Tax fraud in the construction industry has caught the attention of federal and state tax authorities across the nation. Recently, a Long Island construction business owner failed to pay nearly $1 million in payroll tax withholdings and now faces a maximum five year prison sentence.
Although most employers do not intentionally break the law, employment tax compliance is often a focus for tax authorities, and in addition to incarceration of responsible persons, construction companies can face thousands of dollars in penalties for failure to comply with tax laws. Construction businesses can reduce the risk of an audit by understanding employment tax rules and avoiding common pitfalls.
Employment Tax Basics
Construction companies, like most businesses, are generally required to withhold from their employees’ paychecks and pay to the IRS federal employment taxes. The term ‘‘employment taxes’’ generally is used by the IRS to refer to:
These taxes are commonly referred to as ‘‘trust fund’’ taxes because the money withheld is being held in trust by the employer for the benefit of government. Employers generally must electronically deposit theses taxes with the IRS either monthly or semiweekly and file a Form 941 or 944. The IRS’s employment tax rules can be found in IRS Publication 15. State employment tax laws vary by jurisdiction and construction companies should consider any local laws as well.
Employment Tax Pitfalls to Avoid
The penalties for failing to accurately and timely withhold and remit trust fund taxes to the IRS can be steep. If the taxes are not deposited when due, the Trust Fund Recovery Penalty (TFRP) may apply. The TFRP is 100% of the unpaid trust fund tax and is often referred to as the ‘‘100% penalty.’’ If the unpaid trust fund taxes cannot be immediately collected from the business or employer, the TFRP can be imposed on all persons who are determined by the IRS to be responsible for the collecting, accounting for, or paying over these taxes who acted willfully in not doing so. It is therefore important that you be aware of some common employment tax pitfalls.
Pyramiding. Pyramiding of employment taxes occurs when a business withholds taxes from its employees’ paychecks but fails to pay over the taxes withheld to the IRS. For example, if a business is short on cash, it may be tempting to ‘‘borrow’’ money from the taxes withheld from employees’ wages with the intention of paying the money back later. Businesses should resist the temptation to engage in this practice as the IRS takes pyramiding seriously and often aggressively prosecutes offending businesses. Amounts withheld from employees’ paychecks should not be comingled with operating funds. Rather, a dedicated payroll account should be used for tax withholdings and accurate records should be maintained of all tax deposits to the IRS.
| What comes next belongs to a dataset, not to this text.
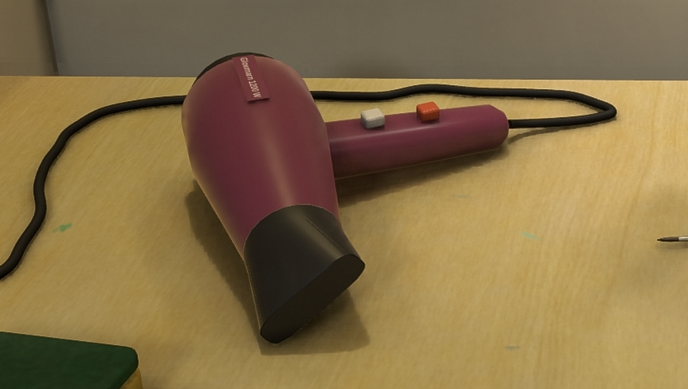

Cash payments. While it is not illegal to pay construction workers in cash, it is generally not a good business practice. Often, when workers are paid wholly or partially in cash, the correct amount of employment tax is not withheld, or no tax is withheld at all, potentially resulting in civil or criminal penalties. Careful attention should be paid to whether workers are classiﬁed as employees or as independent contractors. Workers are generally considered employees when they perform duties dictated or controlled by the employer. On the other hand, workers are generally considered independent contractors when the workers are free to control the details of how they perform and complete the work.
Failing to timely file. Businesses should ensure that all employment taxes are timely remitted to the appropriate tax agency on time. Do not be late! Missing the deadline by even one day can result in costly penalties and interest being assessed. The IRS’s late deposit penalty ranges from 2% to 15% of the amount of the deposit. The later the payment, the greater the penalty.
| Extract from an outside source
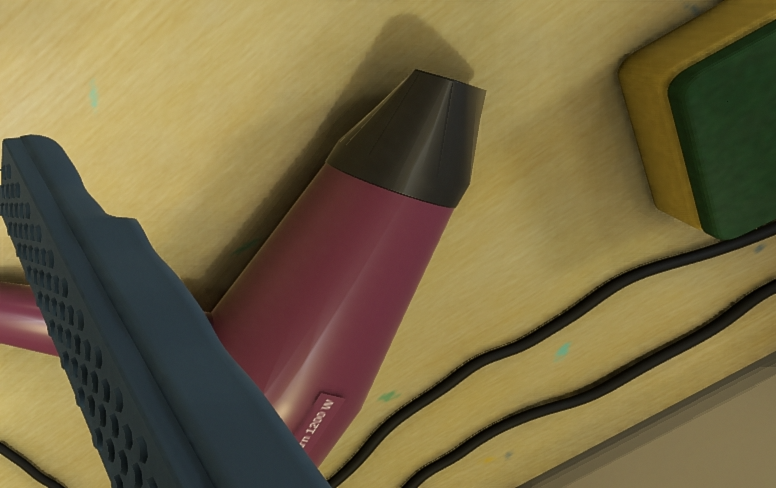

Employment Tax Best Practices
Strong internal controls should be implemented to prevent tax fraud and ensure employment taxes are accurately and timely paid. A separate bank account should be maintained that is dedicated to payroll and employment tax payments. Every time payroll is processed, or employment taxes are remitted, the funds should come from this dedicated account. In addition, construction businesses should routinely preform internal payroll audits to make sure employees are being paid correctly and the appropriate amount of taxes are being withheld and timely paid to tax authorities.
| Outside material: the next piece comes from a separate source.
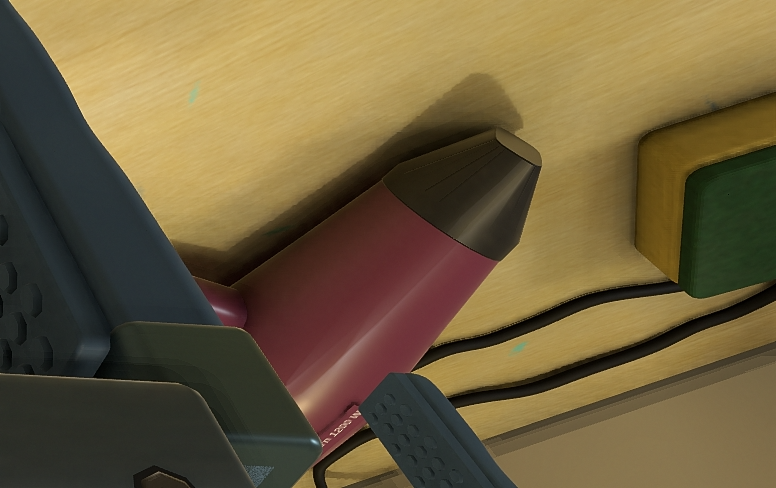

Accurate employment tax records should be maintained to substantiate that employment taxes were paid. Procedures should be in place so that tax payments are not missed, and employees should be trained to catch errors before payroll is processed. One employee should prepare payroll, a different employee should authorize the payroll, and a third employee should make the payments. Using a three-tier system such as this will reduce the risk of fraud because no one person has control of the payroll and tax deposits.
Consider outsourcing payroll rather than doing it inhouse. Payroll service providers are not all created equal and should, however, be chosen very carefully. Most traditional payroll services are ill equipped to handle the unique nature of construction payroll where employees may work in several different states and localities throughout the year and on many different construction projects. There are a number of companies that specialize in construction payroll and are familiar with the nuances of federal and state employment tax obligations.
As federal and state tax authorities continue to scrutinize the employment tax practices of construction businesses, it is imperative that businesses focus their attention on ensuring compliance and timely and accurately paying employment taxes. Paying careful attention to how employees are paid, as well as keeping good payroll records, is a sure way to reduce the risk of costly penalties, taxes and interest.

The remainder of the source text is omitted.